Pressure Cooker Tomato Puttaneska Sauce
- Yield: 3 ½ cups
- Servings: 6
- Prep Time: 10m
- Cook Time: 10m
- Ready In: 20m
Average Member Rating
(5 / 5)
1 People rated this recipe
- 3 tablespoons olive oil
- 1 cup finely chopped yellow onion
- 4 cloves garlic,peeled and minced
- 3 oil-packed anchovy fillets,chopped
- 1/4 teaspoon red pepper flakes
- 35 oz (1L) can whole plum tomatoes in jice,crushed and undrained
- 1/4 cup (60 ml) dry red wine
- 1/4 cup (60 ml) water
- 1/3 cup (80 g) pitted oil-dured black olives
- 1 tablespoon capers,rinsed and drained
- 1/2 teaspoon dried oregano
- 1/2 teaspoon dried basil
- 1/4 cup (60 g) fresh parsley,minced
- freshly ground black pepper to taste
Preheat olive in pressure cooker over medium-high heat. Add chopped onion and cook,stirring,until it begins to caramelize,for about 10 minutes. Reduce heat to low to avoid burning.
Add garlic,anchovies and red pepper flakes. Cook,stirring,to melt the anchovies.

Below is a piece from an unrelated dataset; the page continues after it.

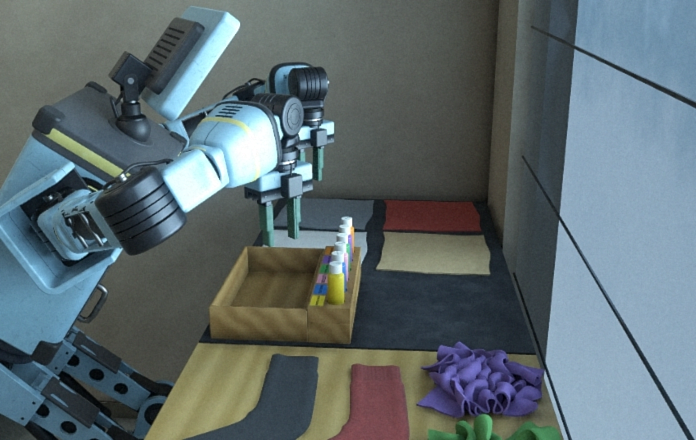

Stir in remaining ingredients,except parsley. Bring mixture to a boil. Season with black pepper.
Close and lock the lid. Set burner heat to high. When pressure cooker reaches high pressure,reduce burner heat to low and set timer to cook for 10 minutes.
Remove the pot from the heat and set aside. Stir in minced parsley. Season with black pepper if necessary.